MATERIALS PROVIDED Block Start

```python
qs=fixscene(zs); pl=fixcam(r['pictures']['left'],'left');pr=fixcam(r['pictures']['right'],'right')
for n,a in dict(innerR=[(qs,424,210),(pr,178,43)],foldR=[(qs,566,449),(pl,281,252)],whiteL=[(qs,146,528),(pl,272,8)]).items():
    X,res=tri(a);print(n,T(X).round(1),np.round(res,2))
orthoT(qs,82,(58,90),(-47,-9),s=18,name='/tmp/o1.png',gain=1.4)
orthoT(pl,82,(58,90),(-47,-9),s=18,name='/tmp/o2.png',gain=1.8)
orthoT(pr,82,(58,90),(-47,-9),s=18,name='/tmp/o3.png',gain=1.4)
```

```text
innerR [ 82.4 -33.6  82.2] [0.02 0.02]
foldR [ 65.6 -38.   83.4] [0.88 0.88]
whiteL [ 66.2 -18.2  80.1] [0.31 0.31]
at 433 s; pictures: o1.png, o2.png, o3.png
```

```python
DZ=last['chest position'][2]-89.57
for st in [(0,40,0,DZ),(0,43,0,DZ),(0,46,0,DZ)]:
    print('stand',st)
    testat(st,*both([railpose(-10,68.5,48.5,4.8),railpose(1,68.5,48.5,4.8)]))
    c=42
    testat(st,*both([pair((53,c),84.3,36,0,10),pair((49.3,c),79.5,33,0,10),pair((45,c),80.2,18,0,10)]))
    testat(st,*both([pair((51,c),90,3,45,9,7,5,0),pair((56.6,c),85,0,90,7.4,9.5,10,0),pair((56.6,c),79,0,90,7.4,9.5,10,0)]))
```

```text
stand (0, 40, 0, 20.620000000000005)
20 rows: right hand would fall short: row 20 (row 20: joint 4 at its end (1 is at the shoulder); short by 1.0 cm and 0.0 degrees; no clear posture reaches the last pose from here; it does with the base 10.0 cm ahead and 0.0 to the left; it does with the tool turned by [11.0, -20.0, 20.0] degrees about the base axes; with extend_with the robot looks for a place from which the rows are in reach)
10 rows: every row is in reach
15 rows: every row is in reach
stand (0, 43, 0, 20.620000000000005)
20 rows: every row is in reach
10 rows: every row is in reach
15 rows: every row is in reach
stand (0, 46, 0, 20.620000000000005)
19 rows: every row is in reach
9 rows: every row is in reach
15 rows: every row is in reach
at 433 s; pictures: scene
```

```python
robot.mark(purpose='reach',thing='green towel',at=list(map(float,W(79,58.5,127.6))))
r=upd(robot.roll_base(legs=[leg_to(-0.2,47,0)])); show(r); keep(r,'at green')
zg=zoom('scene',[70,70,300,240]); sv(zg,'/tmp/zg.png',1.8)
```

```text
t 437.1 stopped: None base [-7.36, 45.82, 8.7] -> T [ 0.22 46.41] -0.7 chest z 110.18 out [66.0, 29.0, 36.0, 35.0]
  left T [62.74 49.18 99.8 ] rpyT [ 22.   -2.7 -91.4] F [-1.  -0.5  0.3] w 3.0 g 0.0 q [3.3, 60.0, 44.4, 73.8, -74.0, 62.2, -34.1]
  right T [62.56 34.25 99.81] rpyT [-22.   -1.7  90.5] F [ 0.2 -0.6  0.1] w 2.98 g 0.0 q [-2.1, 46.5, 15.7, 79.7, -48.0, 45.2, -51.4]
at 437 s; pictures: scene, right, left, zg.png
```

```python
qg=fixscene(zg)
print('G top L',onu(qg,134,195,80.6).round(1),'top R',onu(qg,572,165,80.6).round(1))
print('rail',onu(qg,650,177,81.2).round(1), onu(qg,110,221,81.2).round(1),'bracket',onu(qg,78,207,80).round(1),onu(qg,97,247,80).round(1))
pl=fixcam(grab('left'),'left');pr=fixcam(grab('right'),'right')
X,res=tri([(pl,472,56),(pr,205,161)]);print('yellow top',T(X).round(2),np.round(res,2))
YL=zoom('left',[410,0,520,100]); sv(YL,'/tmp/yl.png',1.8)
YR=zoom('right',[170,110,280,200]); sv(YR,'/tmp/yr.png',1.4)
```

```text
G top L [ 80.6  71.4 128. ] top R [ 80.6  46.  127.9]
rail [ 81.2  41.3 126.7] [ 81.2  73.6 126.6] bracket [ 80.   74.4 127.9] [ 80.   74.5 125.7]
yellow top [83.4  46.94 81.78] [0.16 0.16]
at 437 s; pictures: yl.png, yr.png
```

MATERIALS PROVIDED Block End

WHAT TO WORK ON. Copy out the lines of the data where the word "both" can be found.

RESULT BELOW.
    testat(st,*both([railpose(-10,68.5,48.5,4.8),railpose(1,68.5,48.5,4.8)]))
    testat(st,*both([pair((53,c),84.3,36,0,10),pair((49.3,c),79.5,33,0,10),pair((45,c),80.2,18,0,10)]))
    testat(st,*both([pair((51,c),90,3,45,9,7,5,0),pair((56.6,c),85,0,90,7.4,9.5,10,0),pair((56.6,c),79,0,90,7.4,9.5,10,0)]))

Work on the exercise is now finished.